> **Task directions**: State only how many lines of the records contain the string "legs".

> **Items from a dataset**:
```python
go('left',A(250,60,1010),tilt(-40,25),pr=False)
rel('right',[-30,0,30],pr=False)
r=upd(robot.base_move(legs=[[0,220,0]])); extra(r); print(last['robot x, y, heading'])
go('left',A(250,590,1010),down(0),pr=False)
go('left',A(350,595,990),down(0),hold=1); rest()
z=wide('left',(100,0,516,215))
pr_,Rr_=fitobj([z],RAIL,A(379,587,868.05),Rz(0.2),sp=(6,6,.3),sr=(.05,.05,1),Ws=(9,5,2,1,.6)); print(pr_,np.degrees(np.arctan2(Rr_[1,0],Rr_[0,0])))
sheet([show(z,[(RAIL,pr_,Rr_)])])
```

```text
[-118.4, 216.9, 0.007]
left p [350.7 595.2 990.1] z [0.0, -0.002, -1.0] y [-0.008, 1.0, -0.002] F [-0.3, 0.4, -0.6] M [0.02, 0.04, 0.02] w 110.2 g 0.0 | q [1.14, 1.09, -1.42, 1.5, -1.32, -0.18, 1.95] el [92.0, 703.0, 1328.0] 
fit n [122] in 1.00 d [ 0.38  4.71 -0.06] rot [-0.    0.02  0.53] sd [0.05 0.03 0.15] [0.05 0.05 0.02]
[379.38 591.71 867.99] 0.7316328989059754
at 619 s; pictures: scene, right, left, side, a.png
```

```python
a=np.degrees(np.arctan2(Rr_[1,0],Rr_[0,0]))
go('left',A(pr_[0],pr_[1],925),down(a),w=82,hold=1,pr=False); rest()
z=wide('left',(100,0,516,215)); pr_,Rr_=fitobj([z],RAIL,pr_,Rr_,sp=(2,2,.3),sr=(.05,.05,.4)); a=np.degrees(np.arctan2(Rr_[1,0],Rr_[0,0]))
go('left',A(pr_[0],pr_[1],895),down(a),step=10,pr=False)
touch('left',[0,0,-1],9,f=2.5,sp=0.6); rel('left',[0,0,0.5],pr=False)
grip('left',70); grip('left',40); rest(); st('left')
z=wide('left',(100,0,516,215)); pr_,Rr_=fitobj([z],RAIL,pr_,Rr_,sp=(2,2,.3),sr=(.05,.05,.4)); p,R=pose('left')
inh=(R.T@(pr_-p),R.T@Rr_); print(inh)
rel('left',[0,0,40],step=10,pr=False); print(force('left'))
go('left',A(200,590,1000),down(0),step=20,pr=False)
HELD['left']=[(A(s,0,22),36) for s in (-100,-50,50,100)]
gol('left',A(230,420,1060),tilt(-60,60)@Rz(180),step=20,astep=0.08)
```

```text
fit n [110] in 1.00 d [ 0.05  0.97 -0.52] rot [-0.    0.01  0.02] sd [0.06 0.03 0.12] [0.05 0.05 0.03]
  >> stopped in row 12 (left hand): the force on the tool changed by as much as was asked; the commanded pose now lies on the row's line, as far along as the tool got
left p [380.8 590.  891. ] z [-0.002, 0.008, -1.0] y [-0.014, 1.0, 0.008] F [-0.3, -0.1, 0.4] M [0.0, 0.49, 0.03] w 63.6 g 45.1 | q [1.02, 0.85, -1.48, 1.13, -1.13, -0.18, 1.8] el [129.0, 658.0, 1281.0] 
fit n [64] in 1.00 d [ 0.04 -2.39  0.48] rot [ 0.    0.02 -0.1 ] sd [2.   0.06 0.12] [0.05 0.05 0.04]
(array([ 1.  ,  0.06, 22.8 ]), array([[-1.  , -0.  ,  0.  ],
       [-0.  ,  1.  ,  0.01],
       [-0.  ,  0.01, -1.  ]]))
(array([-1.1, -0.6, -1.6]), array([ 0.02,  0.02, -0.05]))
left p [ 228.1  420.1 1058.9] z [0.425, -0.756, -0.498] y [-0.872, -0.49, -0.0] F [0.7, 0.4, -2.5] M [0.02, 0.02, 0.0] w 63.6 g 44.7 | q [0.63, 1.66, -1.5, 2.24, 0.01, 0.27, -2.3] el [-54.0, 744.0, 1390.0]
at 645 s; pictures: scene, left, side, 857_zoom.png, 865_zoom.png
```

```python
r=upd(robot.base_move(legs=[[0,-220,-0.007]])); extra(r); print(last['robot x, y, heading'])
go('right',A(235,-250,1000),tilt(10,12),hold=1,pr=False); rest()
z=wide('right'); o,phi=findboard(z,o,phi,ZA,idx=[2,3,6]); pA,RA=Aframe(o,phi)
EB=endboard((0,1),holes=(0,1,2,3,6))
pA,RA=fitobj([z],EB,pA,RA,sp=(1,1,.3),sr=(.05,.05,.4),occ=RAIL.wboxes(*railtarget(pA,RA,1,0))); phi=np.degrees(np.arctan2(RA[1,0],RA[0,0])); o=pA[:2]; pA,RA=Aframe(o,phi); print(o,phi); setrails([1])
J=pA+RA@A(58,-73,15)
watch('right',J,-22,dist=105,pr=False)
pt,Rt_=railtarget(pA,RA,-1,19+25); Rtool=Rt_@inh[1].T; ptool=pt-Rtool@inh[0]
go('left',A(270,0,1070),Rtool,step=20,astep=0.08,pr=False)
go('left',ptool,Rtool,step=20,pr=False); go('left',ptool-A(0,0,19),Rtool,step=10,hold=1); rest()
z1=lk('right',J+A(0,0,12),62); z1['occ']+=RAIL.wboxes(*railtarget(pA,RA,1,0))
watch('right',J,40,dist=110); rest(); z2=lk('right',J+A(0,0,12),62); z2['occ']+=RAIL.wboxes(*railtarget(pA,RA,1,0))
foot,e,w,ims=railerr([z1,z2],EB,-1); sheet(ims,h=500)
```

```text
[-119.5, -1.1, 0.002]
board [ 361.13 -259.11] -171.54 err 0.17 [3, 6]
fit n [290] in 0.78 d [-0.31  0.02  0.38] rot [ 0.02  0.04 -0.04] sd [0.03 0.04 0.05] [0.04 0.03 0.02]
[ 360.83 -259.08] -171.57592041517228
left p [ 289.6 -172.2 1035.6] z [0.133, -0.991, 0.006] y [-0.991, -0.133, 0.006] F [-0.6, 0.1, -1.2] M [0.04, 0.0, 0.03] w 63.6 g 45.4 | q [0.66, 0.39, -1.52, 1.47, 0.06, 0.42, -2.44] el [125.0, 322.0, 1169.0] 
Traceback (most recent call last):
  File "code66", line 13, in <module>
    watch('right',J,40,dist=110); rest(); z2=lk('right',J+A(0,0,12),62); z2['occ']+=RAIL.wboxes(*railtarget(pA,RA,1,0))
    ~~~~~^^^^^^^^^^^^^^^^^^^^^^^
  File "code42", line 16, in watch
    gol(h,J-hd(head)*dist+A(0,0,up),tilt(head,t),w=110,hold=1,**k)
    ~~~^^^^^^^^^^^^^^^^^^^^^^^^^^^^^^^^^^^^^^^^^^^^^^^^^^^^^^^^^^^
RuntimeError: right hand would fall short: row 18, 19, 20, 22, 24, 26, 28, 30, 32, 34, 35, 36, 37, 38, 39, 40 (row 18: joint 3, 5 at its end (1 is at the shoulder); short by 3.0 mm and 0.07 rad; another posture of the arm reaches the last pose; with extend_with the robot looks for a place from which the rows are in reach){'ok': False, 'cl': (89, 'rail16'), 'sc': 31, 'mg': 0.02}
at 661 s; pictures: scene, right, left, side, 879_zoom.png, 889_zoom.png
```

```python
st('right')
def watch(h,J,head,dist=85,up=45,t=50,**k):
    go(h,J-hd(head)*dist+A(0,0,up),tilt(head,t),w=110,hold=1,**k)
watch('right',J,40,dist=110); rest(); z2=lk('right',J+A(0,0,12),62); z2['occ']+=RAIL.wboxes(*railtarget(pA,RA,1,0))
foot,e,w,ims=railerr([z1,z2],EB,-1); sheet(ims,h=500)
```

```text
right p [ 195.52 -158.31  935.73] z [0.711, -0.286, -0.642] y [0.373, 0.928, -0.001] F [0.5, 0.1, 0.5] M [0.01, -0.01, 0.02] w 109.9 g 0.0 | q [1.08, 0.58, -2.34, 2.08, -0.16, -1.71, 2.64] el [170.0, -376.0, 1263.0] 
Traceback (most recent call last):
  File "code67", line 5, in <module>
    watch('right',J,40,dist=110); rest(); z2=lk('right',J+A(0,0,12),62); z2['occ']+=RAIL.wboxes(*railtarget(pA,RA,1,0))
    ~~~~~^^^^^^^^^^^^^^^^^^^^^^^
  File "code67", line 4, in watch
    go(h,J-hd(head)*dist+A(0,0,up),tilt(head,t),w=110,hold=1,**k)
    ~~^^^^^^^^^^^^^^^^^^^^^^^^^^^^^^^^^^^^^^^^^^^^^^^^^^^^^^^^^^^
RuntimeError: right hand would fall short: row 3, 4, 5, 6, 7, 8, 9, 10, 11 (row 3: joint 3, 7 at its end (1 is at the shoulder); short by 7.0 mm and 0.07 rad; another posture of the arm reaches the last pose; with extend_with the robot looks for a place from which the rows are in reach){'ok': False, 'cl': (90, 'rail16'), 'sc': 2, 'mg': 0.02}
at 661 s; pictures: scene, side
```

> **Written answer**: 2